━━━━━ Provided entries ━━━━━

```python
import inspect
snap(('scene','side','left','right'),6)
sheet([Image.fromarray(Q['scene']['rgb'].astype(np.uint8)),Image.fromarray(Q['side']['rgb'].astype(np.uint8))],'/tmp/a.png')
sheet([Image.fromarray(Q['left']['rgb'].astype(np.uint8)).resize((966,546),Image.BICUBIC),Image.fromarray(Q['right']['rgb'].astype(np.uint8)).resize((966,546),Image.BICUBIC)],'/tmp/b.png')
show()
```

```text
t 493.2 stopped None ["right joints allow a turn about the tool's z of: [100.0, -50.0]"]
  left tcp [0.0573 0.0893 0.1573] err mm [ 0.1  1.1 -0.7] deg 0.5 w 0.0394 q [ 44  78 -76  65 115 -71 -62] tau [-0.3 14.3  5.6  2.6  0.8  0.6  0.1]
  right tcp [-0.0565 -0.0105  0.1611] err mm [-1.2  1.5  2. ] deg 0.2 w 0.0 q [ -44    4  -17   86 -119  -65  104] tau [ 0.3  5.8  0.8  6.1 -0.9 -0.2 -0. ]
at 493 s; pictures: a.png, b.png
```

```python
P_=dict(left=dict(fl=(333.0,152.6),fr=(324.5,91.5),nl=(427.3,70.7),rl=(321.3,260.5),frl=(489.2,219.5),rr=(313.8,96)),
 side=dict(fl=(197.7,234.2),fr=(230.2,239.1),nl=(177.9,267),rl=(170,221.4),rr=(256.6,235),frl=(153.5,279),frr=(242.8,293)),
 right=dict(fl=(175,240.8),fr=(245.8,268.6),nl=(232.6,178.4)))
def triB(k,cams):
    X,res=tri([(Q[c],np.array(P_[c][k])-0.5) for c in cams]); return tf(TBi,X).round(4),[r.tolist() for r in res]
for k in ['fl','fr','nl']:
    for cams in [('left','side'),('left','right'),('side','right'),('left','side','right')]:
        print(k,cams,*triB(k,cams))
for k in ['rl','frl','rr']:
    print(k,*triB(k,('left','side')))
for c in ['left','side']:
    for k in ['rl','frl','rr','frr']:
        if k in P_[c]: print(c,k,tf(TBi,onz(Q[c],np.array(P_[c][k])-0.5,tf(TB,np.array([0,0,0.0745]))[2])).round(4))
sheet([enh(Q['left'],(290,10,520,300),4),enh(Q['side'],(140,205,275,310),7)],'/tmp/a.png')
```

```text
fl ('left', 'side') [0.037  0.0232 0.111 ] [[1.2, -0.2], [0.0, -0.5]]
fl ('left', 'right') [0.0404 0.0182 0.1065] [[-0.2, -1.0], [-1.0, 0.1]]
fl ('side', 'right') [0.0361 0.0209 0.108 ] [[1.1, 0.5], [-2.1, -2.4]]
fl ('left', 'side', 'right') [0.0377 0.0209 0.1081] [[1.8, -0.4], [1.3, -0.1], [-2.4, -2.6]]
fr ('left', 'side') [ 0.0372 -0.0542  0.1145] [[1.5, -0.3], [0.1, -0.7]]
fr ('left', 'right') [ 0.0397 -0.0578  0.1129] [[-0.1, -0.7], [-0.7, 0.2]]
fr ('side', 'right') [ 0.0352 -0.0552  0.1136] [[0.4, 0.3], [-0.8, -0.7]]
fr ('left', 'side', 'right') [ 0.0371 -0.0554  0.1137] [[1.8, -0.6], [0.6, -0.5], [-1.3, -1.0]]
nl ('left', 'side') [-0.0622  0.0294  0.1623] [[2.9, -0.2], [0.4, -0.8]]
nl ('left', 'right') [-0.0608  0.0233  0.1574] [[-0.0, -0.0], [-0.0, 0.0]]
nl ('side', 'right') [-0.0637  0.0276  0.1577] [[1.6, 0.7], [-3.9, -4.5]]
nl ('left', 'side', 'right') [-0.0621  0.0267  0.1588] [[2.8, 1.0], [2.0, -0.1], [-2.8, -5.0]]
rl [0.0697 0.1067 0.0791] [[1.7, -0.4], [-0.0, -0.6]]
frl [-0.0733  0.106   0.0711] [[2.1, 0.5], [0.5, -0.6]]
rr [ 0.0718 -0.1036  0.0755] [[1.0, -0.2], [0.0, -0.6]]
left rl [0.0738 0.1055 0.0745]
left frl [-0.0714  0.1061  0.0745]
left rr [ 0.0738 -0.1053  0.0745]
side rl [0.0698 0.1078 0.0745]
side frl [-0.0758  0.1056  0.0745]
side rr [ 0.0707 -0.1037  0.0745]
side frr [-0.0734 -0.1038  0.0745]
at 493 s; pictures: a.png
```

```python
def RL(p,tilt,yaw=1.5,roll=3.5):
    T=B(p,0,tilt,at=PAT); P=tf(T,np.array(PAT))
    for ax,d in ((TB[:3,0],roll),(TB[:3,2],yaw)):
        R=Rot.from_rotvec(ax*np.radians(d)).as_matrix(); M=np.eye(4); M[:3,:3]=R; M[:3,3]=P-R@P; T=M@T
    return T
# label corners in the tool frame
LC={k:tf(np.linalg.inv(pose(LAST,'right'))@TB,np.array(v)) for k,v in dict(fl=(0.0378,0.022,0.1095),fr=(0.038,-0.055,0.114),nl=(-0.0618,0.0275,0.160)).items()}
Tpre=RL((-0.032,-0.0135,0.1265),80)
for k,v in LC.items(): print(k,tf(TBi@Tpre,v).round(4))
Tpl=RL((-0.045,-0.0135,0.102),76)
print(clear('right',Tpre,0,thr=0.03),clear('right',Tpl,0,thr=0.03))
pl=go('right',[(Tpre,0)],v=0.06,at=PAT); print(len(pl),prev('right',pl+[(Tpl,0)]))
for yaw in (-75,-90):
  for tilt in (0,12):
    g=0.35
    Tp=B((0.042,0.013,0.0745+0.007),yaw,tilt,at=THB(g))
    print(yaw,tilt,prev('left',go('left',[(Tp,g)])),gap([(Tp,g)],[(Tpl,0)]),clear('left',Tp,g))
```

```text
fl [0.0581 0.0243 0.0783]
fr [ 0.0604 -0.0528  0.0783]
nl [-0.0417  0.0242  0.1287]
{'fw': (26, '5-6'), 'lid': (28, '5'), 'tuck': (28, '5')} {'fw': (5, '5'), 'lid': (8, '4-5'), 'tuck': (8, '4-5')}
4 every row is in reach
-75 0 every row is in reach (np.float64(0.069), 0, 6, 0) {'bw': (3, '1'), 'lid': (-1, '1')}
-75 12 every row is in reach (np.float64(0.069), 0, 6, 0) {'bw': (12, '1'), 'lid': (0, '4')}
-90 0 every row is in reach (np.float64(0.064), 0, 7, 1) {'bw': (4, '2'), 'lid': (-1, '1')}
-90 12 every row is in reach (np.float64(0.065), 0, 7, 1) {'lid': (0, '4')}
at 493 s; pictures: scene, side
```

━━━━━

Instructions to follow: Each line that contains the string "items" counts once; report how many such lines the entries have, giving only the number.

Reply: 2